4 Professor Abby Dernburg page 4 of 7 After verifying that a construct contains the desired transgene, the DNA is introduced into mammalian cells by TRANSFECTION. In this method, DNA crosses the plasma membrane by endocytosis after cations are added to neutralize the negative charges of the phosphate backbone, which prevent it from crossing membranes. Note that there are other techniques to get DNA into cells, including microinjection, electroporation, and viral infection. Fusion proteins can be introduced into cells by creating transgenes - artificial DNA constructs that encode two (or more) proteins as a contiguous sequence. To be expressed in a specific cell type, the fusion gene must have a promoter that that can be recognized by the RNA polymerase machinery in that cell type. Other important regulatory information includes a polyadenylation sequence (this ensures that the mrna is polyadenylated after it is transcribed, which is important for its stability. In addition to these transcriptional signals, the vector or plasmid that contains the transgene must have sequences that allow it to be replicated and selected for in bacterial cells, to enable it to be amplified and purified. Because transfection is not 100% efficient, cells will show variable expression of fluorescent fusion proteins.

5 Professor Abby Dernburg page 5 of 7 In this lab, we will try to identify the cellular locations of several different GFP fusion proteins by co-staining the transfected cells with fluorescent vital stains that localize to known organelles in living cells. These stains have been chosen to fluoresce at different wavelengths than GFP, so that they can be imaged in the same cells using different filters and compared to the GFP localization. Ceramide should localize to the Golgi apparatus under appropriate conditions Transferrin is taken up by receptor-mediated endocytosis. It should concentrate in the RECYCLING EN- DOSOME before being returned to the cell surface.

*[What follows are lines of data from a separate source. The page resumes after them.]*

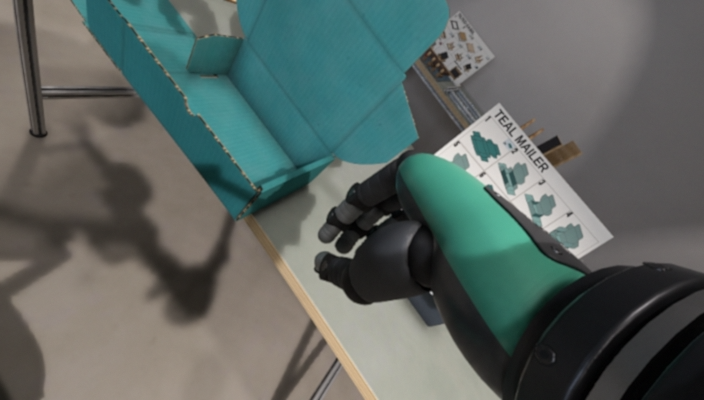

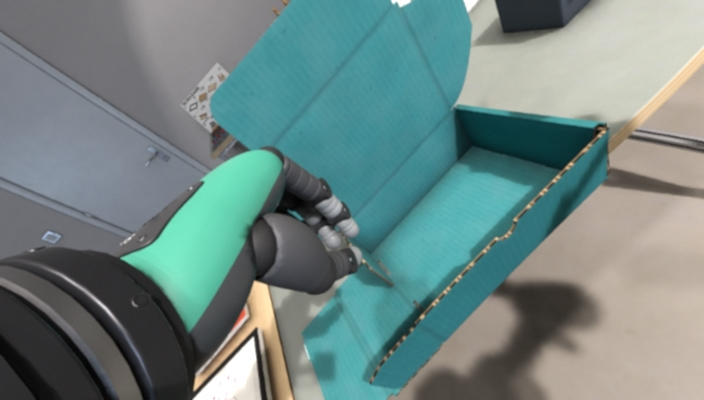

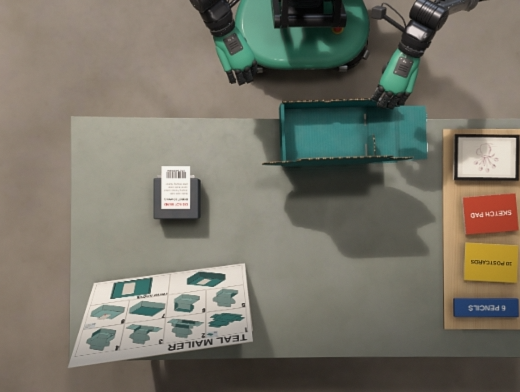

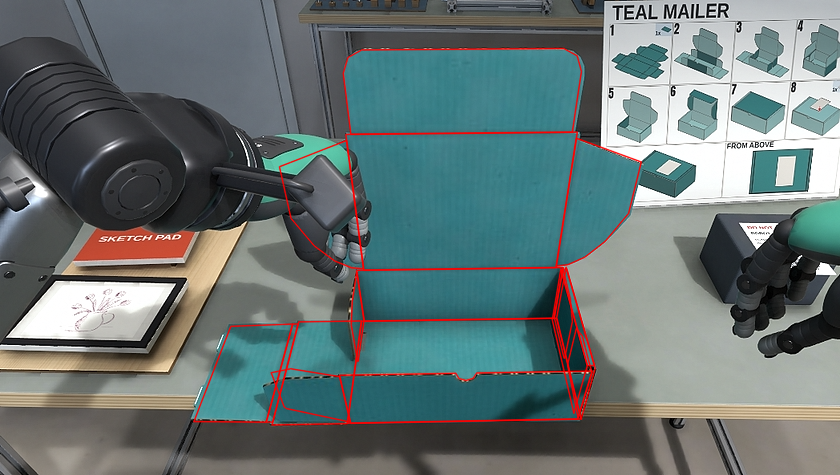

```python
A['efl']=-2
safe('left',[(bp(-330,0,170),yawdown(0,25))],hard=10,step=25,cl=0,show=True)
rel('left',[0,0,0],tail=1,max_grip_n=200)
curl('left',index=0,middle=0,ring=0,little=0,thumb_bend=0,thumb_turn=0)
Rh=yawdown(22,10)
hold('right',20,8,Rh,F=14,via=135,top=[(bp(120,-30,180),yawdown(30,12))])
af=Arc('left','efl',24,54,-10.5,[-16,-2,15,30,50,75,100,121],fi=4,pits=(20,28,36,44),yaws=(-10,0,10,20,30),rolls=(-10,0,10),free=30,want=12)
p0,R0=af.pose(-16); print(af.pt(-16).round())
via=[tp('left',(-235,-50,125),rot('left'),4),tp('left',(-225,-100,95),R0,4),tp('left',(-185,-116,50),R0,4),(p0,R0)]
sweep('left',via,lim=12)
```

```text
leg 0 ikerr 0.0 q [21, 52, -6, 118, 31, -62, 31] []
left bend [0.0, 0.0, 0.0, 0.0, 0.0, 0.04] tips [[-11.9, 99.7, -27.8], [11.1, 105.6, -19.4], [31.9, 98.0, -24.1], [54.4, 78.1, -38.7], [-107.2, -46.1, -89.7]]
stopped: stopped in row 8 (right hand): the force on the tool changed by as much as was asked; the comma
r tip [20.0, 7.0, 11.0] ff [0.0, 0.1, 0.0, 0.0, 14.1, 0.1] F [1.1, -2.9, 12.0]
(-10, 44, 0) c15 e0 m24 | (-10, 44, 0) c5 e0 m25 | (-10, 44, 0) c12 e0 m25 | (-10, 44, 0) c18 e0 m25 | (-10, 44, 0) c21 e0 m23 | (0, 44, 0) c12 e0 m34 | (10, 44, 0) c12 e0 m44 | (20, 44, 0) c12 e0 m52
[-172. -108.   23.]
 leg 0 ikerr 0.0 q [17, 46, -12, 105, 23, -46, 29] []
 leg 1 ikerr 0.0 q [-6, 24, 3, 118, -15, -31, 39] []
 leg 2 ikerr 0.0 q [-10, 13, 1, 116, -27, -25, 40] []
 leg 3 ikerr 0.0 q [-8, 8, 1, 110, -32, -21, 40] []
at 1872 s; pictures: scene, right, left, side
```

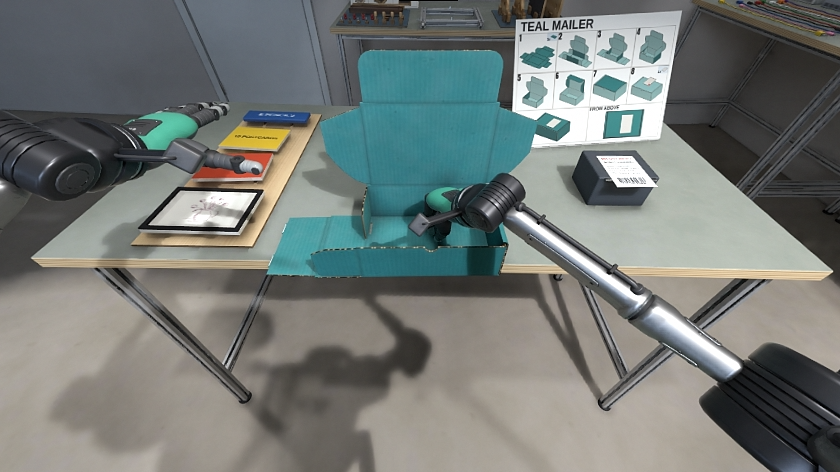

6 Professor Abby Dernburg page 6 of 7 Mitotracker Red is not fluorescent by itself. It is membrane-permeant, meaning that it will go through the plasma membrane and into other cellular organelles. Inside the environment of a mitochondrion, it becomes oxidized, which makes it become fluorescent. It also gets trapped in the mitochondrion - it can no longer diffuse out into other parts of the cell. The mechanism by which ER-Tracker concentrates in the Endoplasmic Reticulum is not well understood. We are using ER-Tracker Blue-White DPX, which is excited by UV light and has a blue emission maximum, so you can see it with the same filter sets you have used for Hoechst dye. All of the other vital stains in this lab have red emission maxima, so they can be combined with Hoecst if desired.

7 Analysis of protein targeting in living Professor Abby Dernburg page 7 of 7 The major technical challenges faced in this lab are related to the fact that we are looking at living cells. This means you will need to be conscious about: 1. Photobleaching 2. Cellular autofluorescence (which gets worse as cells start to die). 3. Bleedthrough fluorescence (detection of a fluorescent emission signal using the wrong filter sets) - understand why this happens! 4. Nonspecific labeling - can occur if vital stains are used at the wrong concentrations or the conditions are inappropriate - or cells are dying 5. Data management - you have five different vital stains and four different fluorescent fusion proteins, and (along with your labmates) you should try to record images of all 20 possible combinations - Bleed-through fluorescence can often be differentiated from real signal by its color - this requires your eyes, since the camera doesn t detect color.